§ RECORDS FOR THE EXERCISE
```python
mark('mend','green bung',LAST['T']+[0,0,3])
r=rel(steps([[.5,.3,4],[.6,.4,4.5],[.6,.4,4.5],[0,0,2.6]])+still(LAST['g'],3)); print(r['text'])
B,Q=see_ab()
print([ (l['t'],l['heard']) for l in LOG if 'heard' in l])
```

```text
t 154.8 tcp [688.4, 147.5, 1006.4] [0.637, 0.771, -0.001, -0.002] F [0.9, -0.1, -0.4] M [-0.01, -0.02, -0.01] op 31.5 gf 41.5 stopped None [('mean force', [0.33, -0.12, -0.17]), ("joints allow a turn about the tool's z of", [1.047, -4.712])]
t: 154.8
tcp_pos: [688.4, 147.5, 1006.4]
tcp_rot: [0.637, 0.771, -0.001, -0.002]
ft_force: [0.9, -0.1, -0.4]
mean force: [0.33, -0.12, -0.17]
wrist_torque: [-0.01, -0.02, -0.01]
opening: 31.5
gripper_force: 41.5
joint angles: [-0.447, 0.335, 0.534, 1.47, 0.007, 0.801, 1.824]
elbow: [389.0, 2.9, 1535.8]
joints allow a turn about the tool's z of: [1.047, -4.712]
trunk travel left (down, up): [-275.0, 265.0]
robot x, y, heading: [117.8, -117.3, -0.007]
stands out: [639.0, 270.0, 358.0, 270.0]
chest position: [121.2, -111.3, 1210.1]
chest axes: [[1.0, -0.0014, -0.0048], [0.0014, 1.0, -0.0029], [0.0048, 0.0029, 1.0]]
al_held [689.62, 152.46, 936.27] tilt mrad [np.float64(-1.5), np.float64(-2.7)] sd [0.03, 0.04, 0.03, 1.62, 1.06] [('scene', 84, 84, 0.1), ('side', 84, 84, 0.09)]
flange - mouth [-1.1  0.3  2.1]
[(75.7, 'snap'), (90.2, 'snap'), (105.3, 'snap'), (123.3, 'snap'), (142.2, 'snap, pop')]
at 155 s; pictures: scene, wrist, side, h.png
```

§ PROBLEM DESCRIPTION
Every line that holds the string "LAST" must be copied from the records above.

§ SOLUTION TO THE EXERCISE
mark('mend','green bung',LAST['T']+[0,0,3])
r=rel(steps([[.5,.3,4],[.6,.4,4.5],[.6,.4,4.5],[0,0,2.6]])+still(LAST['g'],3)); print(r['text'])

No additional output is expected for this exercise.